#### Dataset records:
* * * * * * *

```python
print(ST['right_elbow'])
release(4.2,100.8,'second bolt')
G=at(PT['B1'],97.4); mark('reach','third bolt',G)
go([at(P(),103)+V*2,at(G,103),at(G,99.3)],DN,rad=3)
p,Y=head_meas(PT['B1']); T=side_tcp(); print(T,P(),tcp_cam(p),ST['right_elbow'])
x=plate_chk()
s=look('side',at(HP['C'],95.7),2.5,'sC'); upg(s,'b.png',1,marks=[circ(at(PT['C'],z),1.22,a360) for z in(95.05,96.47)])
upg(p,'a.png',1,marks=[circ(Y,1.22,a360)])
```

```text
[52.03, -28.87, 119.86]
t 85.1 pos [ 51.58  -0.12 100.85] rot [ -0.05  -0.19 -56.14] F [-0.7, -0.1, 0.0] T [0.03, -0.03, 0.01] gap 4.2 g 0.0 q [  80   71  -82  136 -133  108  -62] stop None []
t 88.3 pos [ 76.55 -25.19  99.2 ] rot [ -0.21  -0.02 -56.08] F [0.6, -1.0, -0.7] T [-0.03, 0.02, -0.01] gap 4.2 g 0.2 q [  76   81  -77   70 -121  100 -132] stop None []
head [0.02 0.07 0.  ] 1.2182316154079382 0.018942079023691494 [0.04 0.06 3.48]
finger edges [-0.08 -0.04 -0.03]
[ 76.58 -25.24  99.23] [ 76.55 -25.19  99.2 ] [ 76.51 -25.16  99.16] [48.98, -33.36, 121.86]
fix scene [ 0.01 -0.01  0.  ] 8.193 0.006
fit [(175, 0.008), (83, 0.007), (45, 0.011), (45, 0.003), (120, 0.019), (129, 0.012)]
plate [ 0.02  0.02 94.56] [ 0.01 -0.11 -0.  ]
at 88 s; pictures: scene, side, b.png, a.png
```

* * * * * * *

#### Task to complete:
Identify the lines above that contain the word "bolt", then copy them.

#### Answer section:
release(4.2,100.8,'second bolt')
G=at(PT['B1'],97.4); mark('reach','third bolt',G)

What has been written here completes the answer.